Gelecek “Sürdürülebilir Bir Şekilde Üretmenin En Ucuz Olduğu Yerde Üretmek”te
Oturuma konuk konuşmacı olarak katılan Gıda ve Tarım Fütürist ve Stratejisti Christophe Pelletier; insanoğlunun, her ne kadar tarımın ilk günlerinden bugüne çok mesafe kat etse de kurulan sistemin uzun vadeli etki ve maliyetlerine dikkat etmediğini belirtti. Zaman içerisinde atığın tüketim toplumunun kabul edilen bir parçası haline geldiğini belirte Pelletier, “Çok israf ediyoruz. Tarım söz konusu olduğunda, düzenli olarak geri gelen sayı, üretilen gıdanın %30 ila %40'ının hiç yenmediğidir. Gıda israfı sorunu iki yönlüdür. Gelişmiş ülkelerde tüketici, perakendeci ve restoran düzeyinde davranışsal ve örgütsel bir sorundur. Gelişmekte olan ülkelerde bunun ana nedeni ya tarlada çürüyen ya da yetersiz depolama ve lojistik nedeniyle hasat sonrasıdır. Bu bir altyapı ve para sorunudur.” dedi.

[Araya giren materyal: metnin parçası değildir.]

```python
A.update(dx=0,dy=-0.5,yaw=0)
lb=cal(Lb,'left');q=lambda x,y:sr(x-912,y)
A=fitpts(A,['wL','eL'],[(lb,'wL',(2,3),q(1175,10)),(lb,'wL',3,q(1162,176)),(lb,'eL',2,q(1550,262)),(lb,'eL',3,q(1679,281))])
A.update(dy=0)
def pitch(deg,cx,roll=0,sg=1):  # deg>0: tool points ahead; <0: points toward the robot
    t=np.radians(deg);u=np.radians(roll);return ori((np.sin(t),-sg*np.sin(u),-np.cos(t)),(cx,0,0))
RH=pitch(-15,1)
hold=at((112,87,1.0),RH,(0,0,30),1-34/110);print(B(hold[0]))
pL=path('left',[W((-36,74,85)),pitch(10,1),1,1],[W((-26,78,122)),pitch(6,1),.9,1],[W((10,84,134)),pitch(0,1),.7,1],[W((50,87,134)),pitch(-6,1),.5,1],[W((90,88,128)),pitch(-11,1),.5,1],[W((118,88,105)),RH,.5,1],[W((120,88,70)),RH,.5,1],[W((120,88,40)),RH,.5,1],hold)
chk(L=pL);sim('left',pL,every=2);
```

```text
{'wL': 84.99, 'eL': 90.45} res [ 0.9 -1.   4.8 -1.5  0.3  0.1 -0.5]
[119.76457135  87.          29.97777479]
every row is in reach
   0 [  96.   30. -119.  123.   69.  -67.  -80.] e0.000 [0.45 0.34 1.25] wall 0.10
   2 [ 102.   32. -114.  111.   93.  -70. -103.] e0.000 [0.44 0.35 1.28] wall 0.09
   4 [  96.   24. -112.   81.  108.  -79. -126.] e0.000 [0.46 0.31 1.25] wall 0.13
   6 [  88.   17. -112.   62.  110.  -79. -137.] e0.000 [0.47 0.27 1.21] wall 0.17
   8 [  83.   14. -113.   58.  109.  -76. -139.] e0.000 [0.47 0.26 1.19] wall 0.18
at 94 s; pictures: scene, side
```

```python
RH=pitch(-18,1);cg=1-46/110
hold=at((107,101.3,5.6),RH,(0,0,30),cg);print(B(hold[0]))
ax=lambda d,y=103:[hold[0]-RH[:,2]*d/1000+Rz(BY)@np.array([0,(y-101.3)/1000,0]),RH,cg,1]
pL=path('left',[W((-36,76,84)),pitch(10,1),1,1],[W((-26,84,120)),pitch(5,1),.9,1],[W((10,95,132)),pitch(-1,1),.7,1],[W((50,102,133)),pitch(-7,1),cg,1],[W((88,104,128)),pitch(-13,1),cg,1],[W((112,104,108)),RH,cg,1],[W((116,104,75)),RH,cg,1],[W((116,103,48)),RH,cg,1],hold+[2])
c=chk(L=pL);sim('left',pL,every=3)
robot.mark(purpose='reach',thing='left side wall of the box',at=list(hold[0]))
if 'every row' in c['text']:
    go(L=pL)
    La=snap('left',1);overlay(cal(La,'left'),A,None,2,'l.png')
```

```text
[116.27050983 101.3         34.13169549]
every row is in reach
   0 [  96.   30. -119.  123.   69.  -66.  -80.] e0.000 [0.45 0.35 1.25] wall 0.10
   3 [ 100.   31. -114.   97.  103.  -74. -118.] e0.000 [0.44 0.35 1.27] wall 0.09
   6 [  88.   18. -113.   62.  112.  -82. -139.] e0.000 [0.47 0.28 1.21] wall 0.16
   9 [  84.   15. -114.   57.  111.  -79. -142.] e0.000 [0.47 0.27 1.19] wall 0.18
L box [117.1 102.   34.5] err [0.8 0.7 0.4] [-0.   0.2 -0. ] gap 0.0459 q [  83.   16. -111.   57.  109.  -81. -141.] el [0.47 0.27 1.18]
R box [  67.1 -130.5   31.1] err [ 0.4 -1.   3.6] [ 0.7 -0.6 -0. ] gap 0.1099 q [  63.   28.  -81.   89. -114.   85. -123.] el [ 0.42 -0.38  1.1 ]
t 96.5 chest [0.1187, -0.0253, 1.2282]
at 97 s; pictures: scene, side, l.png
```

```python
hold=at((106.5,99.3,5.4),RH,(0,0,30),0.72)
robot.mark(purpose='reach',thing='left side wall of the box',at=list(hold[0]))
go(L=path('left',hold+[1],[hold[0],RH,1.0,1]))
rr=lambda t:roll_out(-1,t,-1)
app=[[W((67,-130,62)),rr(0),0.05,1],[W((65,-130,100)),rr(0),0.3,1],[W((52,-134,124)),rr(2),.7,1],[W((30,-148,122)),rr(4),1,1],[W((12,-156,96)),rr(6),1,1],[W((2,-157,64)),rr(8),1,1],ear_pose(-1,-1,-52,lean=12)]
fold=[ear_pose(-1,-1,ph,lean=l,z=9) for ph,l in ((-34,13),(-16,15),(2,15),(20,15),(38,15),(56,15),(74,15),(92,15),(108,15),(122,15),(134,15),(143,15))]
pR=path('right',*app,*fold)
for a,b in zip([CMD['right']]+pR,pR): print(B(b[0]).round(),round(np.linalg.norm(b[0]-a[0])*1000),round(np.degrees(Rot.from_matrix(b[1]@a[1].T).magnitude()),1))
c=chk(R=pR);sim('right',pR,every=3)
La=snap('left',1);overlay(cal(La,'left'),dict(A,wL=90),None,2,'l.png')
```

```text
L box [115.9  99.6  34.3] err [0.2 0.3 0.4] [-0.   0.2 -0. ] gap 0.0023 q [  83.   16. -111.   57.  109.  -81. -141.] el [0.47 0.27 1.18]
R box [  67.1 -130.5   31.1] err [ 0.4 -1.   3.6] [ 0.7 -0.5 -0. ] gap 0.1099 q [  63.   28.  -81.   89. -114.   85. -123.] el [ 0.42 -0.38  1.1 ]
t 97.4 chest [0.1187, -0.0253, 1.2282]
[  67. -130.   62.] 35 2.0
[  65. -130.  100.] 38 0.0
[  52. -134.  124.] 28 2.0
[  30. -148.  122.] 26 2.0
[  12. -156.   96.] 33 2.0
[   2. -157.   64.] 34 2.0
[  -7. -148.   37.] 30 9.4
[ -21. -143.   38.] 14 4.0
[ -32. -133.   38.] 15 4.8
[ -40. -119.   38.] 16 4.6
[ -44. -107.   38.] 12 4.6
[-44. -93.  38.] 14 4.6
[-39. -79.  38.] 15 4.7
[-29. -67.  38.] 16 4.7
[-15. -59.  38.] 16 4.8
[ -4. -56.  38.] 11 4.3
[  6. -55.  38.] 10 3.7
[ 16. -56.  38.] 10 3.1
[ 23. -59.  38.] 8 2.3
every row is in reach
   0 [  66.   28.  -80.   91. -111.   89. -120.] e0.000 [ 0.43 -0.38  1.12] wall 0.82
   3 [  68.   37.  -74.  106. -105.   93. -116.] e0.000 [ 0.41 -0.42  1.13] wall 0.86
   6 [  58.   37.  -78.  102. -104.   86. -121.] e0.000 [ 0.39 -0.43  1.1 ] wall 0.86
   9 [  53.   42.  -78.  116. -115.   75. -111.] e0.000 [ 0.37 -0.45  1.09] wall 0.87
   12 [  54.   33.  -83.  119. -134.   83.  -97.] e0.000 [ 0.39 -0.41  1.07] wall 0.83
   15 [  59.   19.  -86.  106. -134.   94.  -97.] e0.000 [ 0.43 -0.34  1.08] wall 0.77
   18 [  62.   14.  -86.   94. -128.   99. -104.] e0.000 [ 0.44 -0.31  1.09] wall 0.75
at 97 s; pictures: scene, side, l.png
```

“Gelecek, verilen hasarı onarmakla ilgili olacak. Niceliksel büyüme ile ilgili “her zaman daha fazla” olan tüketim ekonomisini, niteliksel büyümeye veya “her zaman yeterli” üzerine odaklanan bir bakım ekonomisi ile değiştirmek zorunda kalacağız.” diyen Pelletier, sözlerine şöyle devam etti:
“Şimdiye kadar ekonomik model “üretmenin en ucuz olduğu yerde üretmek” olmuştur. Bu, döngüleri açması ve dışsallıkları içermemesi dışında kötü bir fikir değil. Gerçek sürdürülebilirlik, döngüleri kapatmak ve bu dışsallıkları dahil etmek anlamına gelir. Gelecekte konsept, “sürdürülebilir bir şekilde üretmenin en ucuz olduğu yerde üretmeye” dönüşmelidir. Ve bu kelime, sürdürülebilir bir şekilde, tüm farkı yaratacak. Kullanılabilirliği etkileyecektir; maliyetleri etkileyecek ve fiyatları etkileyecektir. Ve her zaman olduğu gibi fiyatlar arttığında, alternatifler ve aynı zamanda beceriklilik için fırsatlar sunar.”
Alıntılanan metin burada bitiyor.